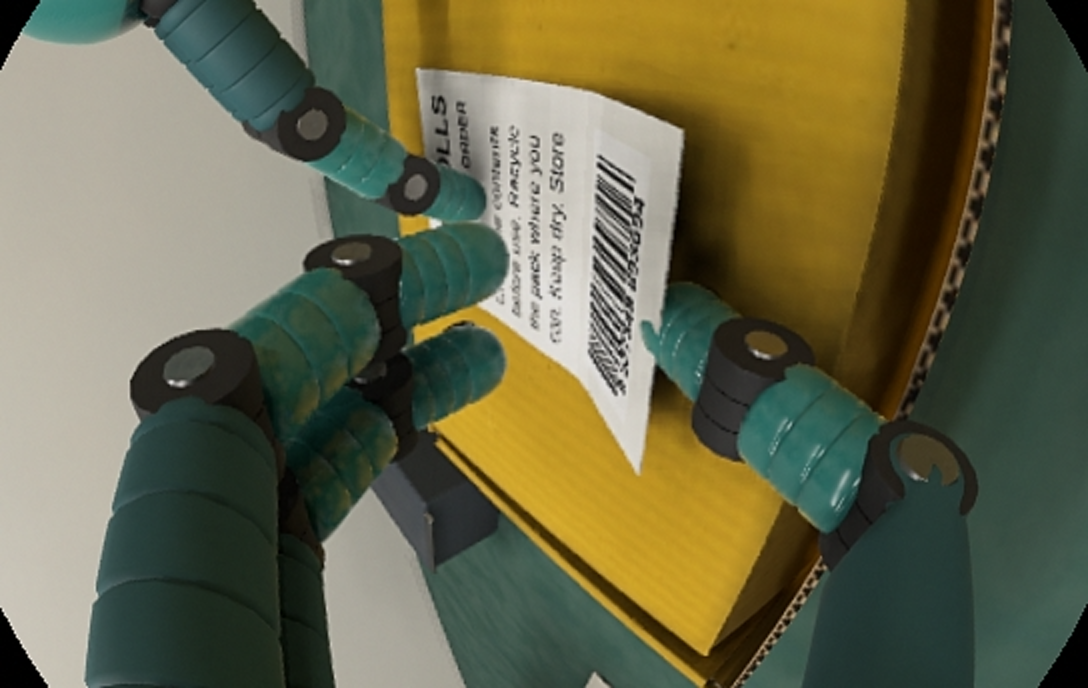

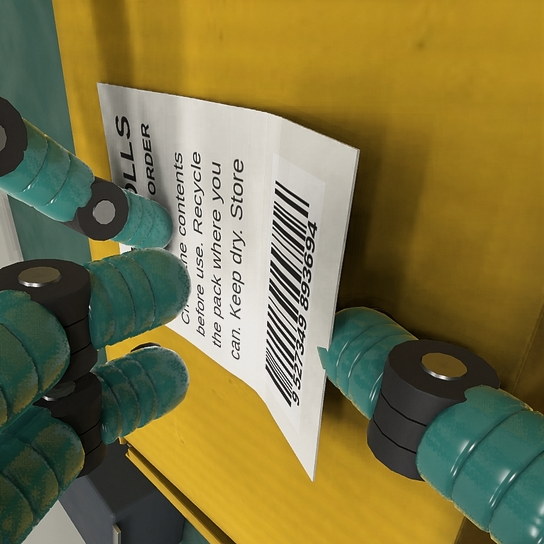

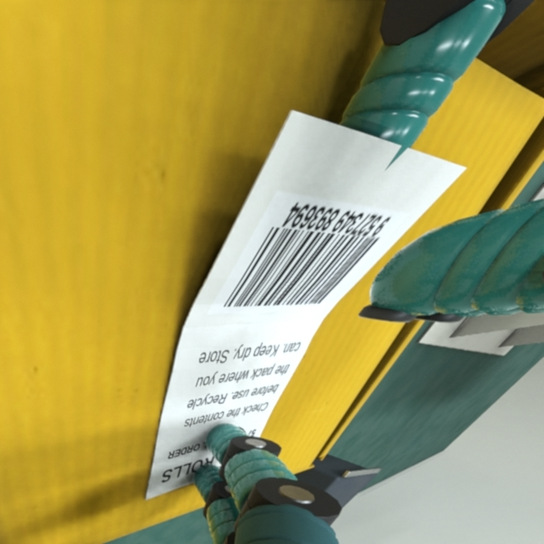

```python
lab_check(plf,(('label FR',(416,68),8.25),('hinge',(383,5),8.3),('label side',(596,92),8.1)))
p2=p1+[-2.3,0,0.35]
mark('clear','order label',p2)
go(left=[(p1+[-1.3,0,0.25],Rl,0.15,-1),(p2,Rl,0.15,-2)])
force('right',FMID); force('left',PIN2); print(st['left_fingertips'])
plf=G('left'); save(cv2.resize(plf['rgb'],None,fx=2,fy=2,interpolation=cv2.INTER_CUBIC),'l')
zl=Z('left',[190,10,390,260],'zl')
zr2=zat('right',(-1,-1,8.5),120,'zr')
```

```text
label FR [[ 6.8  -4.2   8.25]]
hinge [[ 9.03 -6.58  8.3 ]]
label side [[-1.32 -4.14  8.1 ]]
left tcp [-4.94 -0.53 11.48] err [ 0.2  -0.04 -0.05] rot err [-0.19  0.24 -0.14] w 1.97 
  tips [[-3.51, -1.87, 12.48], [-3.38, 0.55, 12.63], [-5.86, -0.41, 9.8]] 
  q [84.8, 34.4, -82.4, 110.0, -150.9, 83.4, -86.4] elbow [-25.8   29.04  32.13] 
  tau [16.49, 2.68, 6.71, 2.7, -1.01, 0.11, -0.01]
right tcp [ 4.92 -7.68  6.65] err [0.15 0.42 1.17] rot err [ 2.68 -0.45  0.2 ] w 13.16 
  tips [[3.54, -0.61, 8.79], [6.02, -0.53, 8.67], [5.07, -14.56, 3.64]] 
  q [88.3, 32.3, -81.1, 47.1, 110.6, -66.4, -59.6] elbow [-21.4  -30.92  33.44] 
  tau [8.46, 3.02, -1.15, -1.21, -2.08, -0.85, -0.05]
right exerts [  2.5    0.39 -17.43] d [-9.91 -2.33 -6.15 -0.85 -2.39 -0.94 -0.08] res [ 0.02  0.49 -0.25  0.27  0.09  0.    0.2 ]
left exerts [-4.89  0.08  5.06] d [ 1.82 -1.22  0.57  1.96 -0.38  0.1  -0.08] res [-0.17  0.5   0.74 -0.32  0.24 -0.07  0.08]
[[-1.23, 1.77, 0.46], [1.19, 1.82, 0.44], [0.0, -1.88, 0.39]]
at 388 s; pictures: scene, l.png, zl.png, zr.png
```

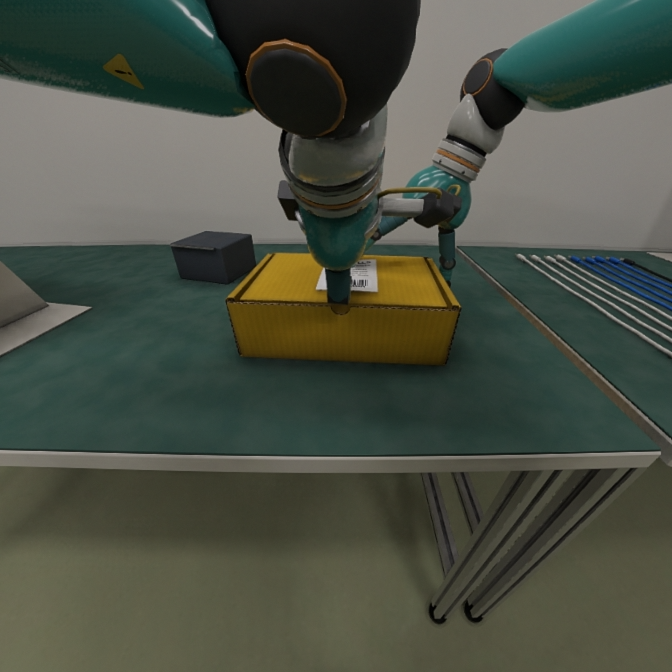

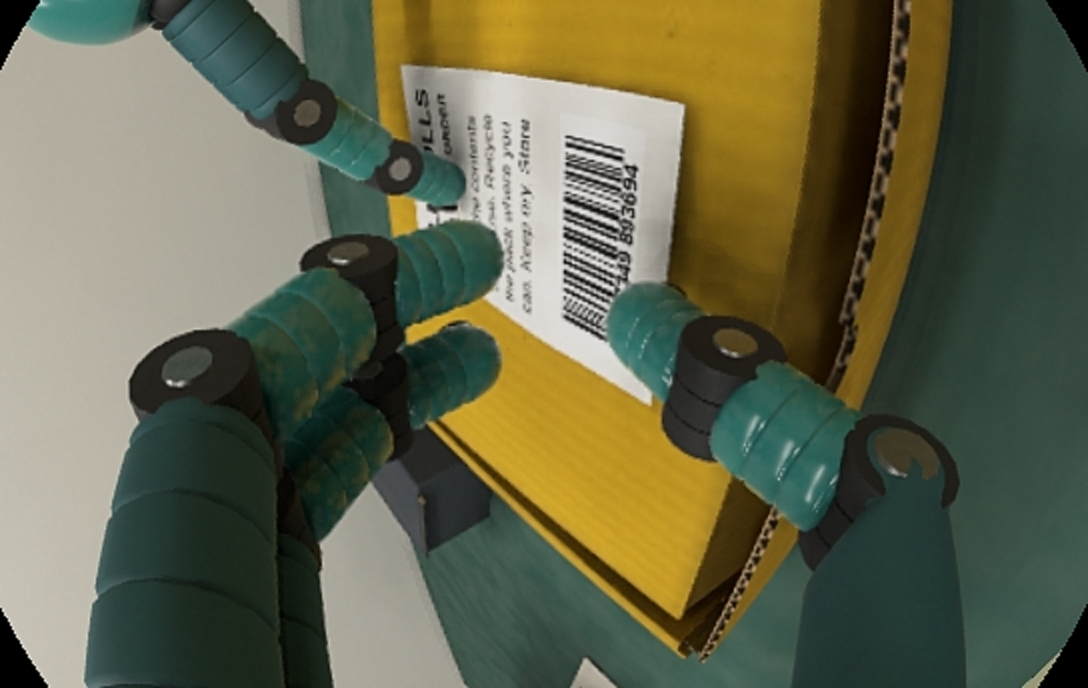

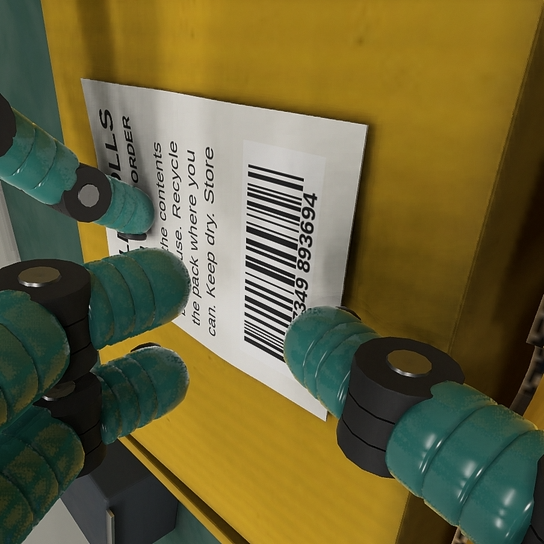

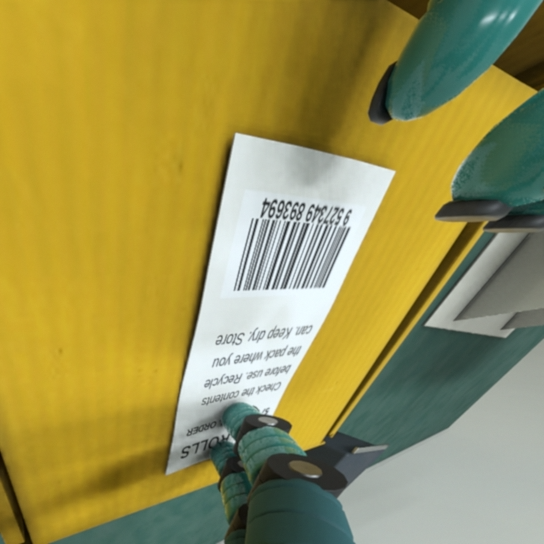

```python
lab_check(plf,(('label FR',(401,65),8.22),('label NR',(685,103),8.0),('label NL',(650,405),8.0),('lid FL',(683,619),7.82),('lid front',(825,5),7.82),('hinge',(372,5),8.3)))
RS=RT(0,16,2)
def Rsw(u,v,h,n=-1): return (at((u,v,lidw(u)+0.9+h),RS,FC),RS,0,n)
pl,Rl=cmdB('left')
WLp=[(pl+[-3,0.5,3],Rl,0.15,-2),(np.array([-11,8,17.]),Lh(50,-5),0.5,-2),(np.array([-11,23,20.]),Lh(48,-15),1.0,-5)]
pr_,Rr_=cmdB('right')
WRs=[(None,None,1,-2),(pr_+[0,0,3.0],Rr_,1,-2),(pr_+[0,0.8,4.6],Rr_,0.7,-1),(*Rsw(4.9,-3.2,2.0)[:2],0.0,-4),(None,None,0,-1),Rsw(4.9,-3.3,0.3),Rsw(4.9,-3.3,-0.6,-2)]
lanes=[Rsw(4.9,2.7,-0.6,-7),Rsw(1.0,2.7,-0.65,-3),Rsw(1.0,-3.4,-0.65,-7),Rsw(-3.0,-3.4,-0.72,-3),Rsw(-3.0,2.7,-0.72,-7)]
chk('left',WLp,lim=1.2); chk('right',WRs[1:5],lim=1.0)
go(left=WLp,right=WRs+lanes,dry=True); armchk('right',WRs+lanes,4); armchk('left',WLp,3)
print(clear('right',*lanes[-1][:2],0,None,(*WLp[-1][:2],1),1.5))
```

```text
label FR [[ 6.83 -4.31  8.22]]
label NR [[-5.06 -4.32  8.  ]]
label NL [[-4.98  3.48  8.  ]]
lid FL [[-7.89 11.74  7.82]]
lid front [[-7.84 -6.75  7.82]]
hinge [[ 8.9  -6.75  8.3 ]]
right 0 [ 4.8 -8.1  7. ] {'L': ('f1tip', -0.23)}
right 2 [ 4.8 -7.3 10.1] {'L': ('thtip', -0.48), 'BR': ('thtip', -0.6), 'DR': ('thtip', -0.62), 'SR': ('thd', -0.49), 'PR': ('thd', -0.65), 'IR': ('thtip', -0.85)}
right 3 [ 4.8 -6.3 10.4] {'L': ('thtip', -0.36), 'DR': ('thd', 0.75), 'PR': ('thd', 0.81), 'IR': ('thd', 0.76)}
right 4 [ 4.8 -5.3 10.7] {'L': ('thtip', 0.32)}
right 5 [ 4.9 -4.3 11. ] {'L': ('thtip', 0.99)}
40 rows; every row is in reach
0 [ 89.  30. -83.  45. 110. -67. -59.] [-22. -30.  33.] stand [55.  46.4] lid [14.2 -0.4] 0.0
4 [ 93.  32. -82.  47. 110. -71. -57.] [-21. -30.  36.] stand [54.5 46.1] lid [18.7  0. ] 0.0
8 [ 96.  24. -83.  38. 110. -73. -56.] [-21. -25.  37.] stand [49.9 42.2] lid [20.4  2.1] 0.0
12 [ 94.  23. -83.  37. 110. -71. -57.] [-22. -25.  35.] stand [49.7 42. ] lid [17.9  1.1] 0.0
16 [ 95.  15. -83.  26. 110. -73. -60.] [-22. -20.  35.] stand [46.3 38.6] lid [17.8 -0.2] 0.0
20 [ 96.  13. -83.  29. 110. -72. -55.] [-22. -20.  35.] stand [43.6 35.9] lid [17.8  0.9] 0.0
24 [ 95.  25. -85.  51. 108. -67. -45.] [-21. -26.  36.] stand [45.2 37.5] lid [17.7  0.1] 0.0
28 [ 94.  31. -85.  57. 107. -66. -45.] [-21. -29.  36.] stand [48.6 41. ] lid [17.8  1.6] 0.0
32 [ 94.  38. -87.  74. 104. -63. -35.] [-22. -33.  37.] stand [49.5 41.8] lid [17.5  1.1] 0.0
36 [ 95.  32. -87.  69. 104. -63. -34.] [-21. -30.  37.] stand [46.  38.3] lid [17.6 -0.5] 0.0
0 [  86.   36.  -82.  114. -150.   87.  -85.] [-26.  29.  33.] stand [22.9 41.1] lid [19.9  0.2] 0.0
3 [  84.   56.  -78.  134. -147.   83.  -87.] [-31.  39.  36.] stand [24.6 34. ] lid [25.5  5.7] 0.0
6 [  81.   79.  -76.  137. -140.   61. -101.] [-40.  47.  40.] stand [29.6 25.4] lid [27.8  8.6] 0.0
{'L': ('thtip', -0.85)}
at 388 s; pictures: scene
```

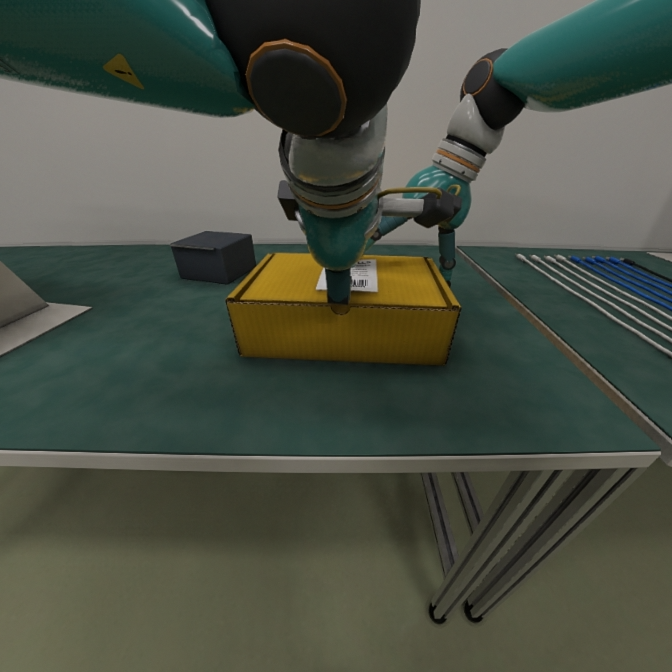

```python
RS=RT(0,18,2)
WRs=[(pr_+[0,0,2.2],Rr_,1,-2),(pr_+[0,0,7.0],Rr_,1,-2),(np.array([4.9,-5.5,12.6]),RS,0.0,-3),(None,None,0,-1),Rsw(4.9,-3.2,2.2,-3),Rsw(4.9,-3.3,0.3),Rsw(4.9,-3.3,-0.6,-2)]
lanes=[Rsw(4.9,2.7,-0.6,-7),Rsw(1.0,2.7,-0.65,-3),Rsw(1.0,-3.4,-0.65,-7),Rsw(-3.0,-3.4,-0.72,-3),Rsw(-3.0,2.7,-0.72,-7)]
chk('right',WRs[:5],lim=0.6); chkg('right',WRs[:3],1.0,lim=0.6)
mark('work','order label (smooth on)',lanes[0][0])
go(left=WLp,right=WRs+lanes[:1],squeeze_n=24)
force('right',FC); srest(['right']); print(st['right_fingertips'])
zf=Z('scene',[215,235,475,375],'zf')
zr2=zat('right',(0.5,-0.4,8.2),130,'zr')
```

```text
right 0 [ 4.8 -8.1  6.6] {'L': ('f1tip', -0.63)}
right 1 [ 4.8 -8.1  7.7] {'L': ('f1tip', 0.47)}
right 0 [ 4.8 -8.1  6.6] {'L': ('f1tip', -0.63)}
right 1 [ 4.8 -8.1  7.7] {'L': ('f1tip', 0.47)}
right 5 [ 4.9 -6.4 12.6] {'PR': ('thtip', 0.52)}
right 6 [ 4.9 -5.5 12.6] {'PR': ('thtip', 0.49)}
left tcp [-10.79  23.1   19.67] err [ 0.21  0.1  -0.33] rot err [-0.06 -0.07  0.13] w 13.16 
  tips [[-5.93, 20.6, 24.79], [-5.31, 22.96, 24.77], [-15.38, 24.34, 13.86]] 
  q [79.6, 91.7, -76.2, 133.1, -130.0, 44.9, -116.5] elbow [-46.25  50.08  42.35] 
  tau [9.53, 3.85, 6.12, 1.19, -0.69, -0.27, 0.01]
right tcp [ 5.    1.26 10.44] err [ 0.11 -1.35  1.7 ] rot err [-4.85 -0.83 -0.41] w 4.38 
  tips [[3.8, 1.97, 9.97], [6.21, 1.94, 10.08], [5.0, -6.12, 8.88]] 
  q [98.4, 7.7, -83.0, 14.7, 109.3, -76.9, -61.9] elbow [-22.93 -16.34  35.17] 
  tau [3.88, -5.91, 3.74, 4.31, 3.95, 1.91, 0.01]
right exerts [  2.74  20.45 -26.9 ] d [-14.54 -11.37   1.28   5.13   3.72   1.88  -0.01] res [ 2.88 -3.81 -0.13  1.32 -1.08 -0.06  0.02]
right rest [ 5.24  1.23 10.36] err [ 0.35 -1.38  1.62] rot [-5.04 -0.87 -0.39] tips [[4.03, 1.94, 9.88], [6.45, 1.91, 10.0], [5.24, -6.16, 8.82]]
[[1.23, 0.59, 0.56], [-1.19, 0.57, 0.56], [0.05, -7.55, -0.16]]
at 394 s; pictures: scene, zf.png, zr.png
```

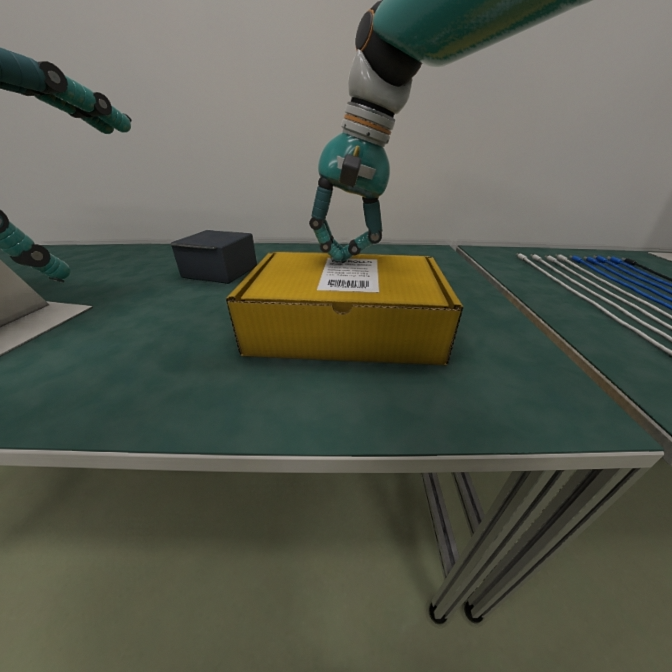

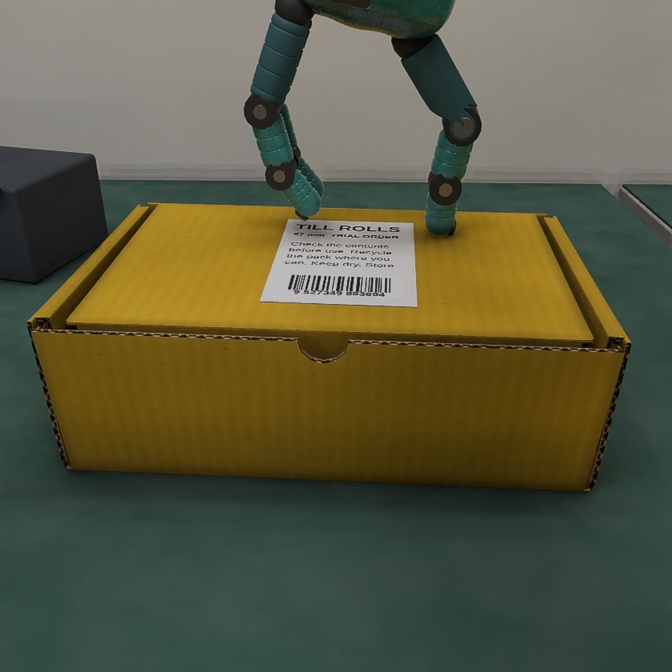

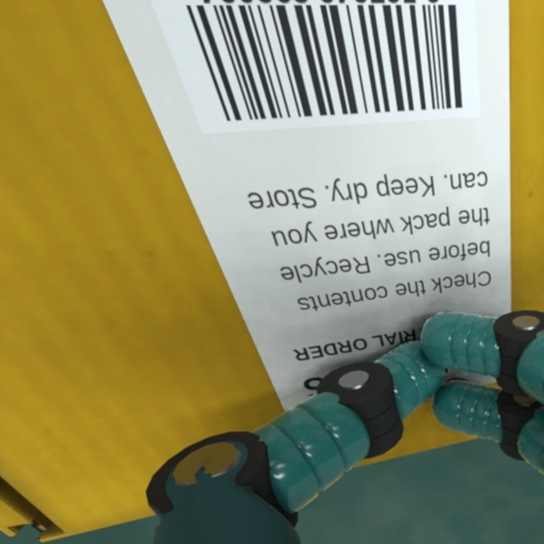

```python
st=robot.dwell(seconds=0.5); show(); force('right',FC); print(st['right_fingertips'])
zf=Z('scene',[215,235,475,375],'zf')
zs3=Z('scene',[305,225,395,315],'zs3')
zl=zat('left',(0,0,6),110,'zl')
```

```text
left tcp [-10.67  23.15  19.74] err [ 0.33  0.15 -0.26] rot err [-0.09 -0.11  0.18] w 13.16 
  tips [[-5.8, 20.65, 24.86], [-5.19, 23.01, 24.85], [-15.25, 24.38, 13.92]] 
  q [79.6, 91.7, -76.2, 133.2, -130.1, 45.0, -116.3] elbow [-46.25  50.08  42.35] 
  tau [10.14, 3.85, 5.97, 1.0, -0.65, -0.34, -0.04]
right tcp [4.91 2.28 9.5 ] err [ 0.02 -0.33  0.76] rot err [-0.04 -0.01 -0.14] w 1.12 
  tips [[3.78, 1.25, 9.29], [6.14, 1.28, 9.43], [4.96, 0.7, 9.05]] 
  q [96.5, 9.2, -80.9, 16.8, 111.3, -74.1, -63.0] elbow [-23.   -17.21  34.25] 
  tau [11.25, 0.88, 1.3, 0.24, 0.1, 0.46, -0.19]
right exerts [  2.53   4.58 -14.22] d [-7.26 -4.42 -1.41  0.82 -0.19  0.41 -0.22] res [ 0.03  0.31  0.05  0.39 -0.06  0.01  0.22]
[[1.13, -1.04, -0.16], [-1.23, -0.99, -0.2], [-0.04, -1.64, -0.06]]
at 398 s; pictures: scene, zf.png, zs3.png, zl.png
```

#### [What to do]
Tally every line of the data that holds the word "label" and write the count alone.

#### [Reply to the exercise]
9